Во второе лето войны Михаил Луконин писал мне в письме из действующей армии: придет ли для нас такое время, когда мы станем следить не за самолетами, а за порхающей бабочкой и цветок в траве не покажется нам кровью?

Все, что не война, скрылось, перекрыто войной.

А недавно в новом цветном фильме о войне я увидела нестерпимо красочный, пышный, красивый мир природы. Но на фронте природа отвернулась от нас. Оставались только ее стихии: снег, распутица, жара, дождь. Мы переставали различать ее краски, подробности. Война была для нас (во всяком случае на ржевской земле) черно-белая.
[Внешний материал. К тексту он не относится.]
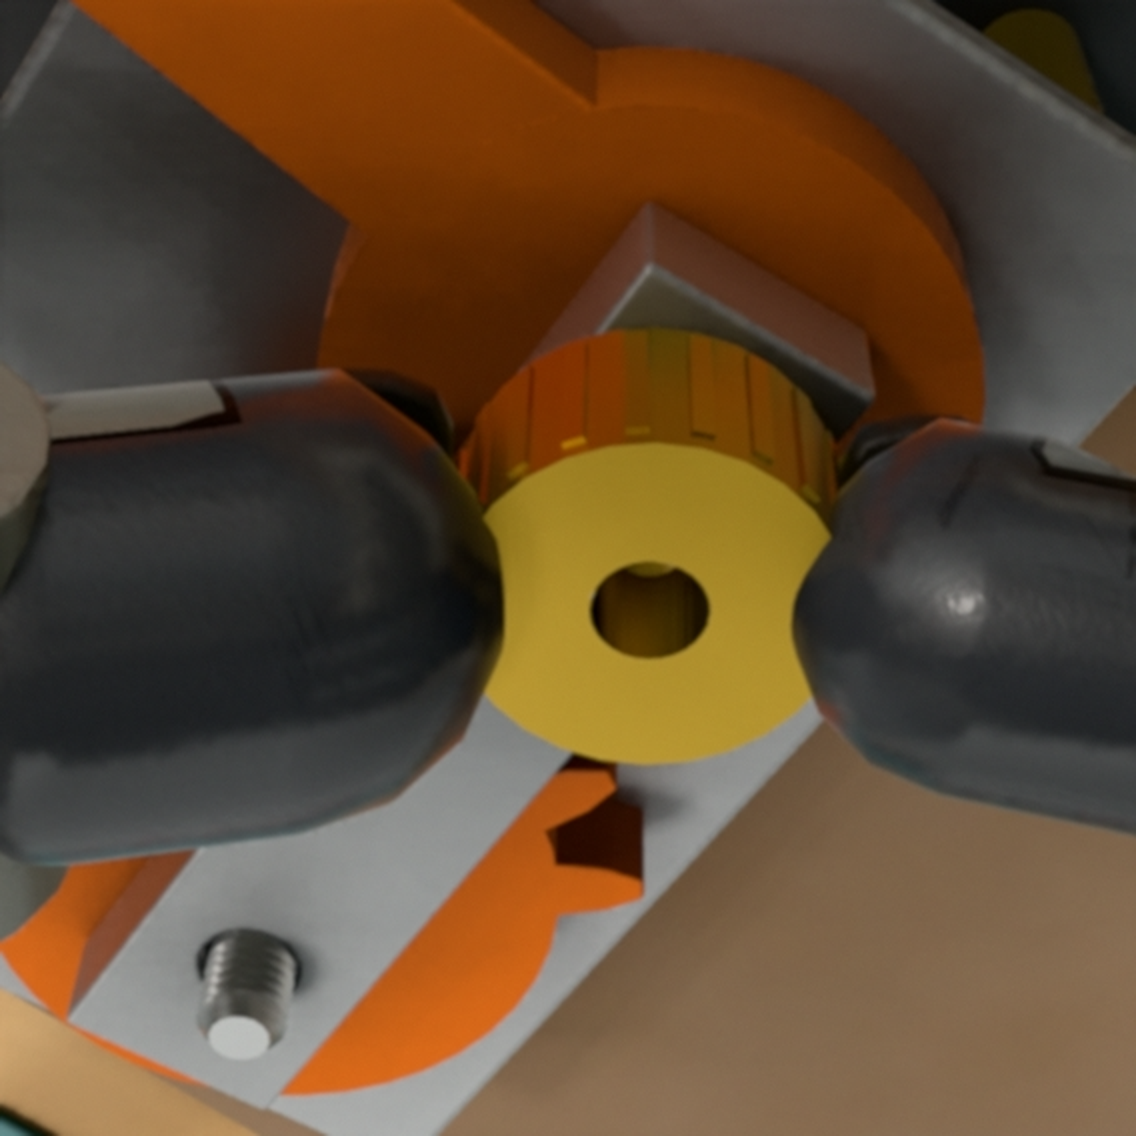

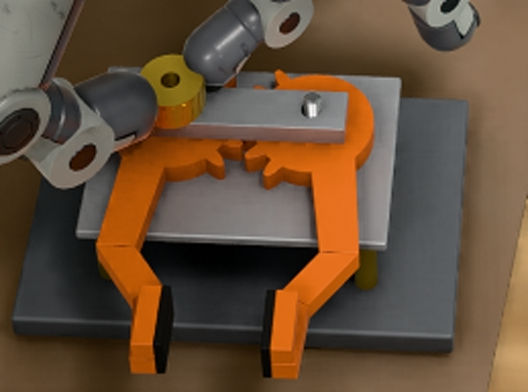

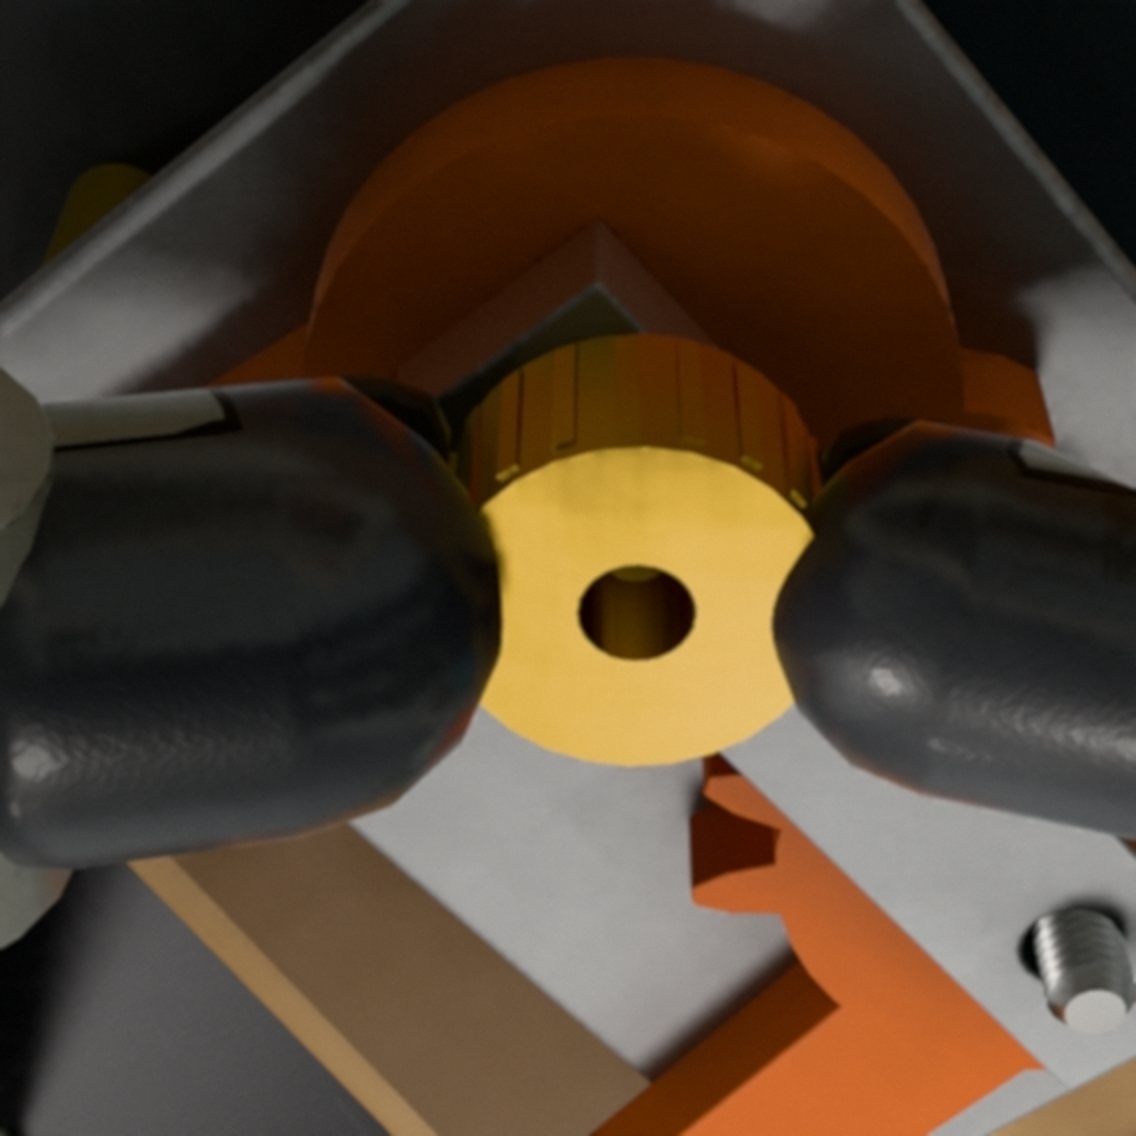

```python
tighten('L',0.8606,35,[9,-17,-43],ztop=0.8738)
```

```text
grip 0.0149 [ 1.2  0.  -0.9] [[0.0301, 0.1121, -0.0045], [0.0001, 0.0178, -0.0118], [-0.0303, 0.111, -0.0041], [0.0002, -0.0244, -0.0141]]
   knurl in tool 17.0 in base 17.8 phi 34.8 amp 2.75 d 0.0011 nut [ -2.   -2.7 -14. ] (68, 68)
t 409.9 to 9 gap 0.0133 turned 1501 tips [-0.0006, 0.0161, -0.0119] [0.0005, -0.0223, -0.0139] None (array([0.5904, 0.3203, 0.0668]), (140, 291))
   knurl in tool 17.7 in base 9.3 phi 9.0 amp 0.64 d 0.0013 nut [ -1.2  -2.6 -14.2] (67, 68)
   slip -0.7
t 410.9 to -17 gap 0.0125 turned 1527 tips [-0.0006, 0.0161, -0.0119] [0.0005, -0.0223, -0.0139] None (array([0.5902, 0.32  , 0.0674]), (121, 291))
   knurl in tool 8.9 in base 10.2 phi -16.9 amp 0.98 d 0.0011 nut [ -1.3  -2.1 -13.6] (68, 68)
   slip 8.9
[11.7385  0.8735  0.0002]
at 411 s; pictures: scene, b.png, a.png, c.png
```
И черно-белым был взятый зимой Ржев. Черно-белой была в кружевах берлога бургомистра.

* * *

Ко времени взятия Ржева я осталась единственной переводчицей в штабе армии. Другая переводчица уехала на родину, в Сибирь, — рожать. А надобность в переводе прибавилась. Здесь была неметчина: бумаги городского делопроизводства, комендатуры, личные удостоверения жителей… Многое из того, что за пределами чисто войсковых задач. Сюда, в дом бургомистра, меня то и дело вызывали.

Все семнадцать месяцев борьбы за Ржев, все траты духа и крови, весь порядок и хаос войны и ее повседневность знали великую цель — изгнать врага с нашей земли. Для нас это значило — вернуть Ржев. Мы ринулись в оставленный врагом измордованный город, не ведая, что движемся навстречу ангелам и бесам, вывернувшимся из преисподней войны.

Таинственное приникание к черно-белой бездне. Таким было мое ощущение в том Ржеве. Едва ли сходное испытывал капитан Калашников, по мирной профессии газетчик из Сталинграда. Для него этот Ржев — всего лишь небольшой филиал состоявшейся предварительно в его городе большой победы. В известном смысле так оно и было — немцы после Сталинграда вынуждены были оставить Ржев под угрозой окружения. Но Ржев — это нечто совсем, совсем особое. И здесь впервые война стала предъявлять нам то, что заглотала. <122>

* * *

В доме бургомистра я увидела Алмазова.

Недомерок в буром треухе, наползающем на обмякшее лицо, рот застыл в корче.

В городе все, что хоть чуть копошилось, подавало признаки жизни, — все возопило: Алмазов!

Он работал в немецкой комендатуре. Выслеживал, выискивал, сгнаивал свои жертвы. Он же вламывался в немощный рыночный круг, отбирал последнее.

В доме мартовский проливной свет — на выскобленные добела незатоптанные половицы. Дрожание солнечного столба и изнуряющий душу мрак — Алмазов.

Капитан Калашников, немного развинченный победой, подступающий к нему: "Предатель!"

Перекошенный рот Алмазова. Не то взвоет в истерике, не то стравит через губу: "А-а, какого еще лещего!"

Шуршание — свояченица бургомистра, бесшумно проникшая в дом, снует серой мышью, сноровисто обирает кружева. Старший лейтенант из политотдела, не поднимая головы спиной ко всем корпевший за столом над немецкими инструкциями, дернулся от дел, обернувшись, и тоже: "Предатель!"

Бесцельность вопроса, уличения. Предателю надо иметь что предавать: совесть ли, родину, друзей. Он неохватнее, сложнее. А Алмазов весь сполна здесь, в первородности зла. Не будь оккупации, как-то на свой лад неопознанно прожил бы. Окороченный. А тут — звездные часы неукротимого бесовства.

Старший лейтенант вдруг отделился от венского стула, неуклюже сунулся в проем за кружевную занавеску. Чего это он туда забился?

Я не знала раньше этого человека и не запомнила, как он выглядел до того. Из-за занавески он вышел со стертым, помертвевшим лицом.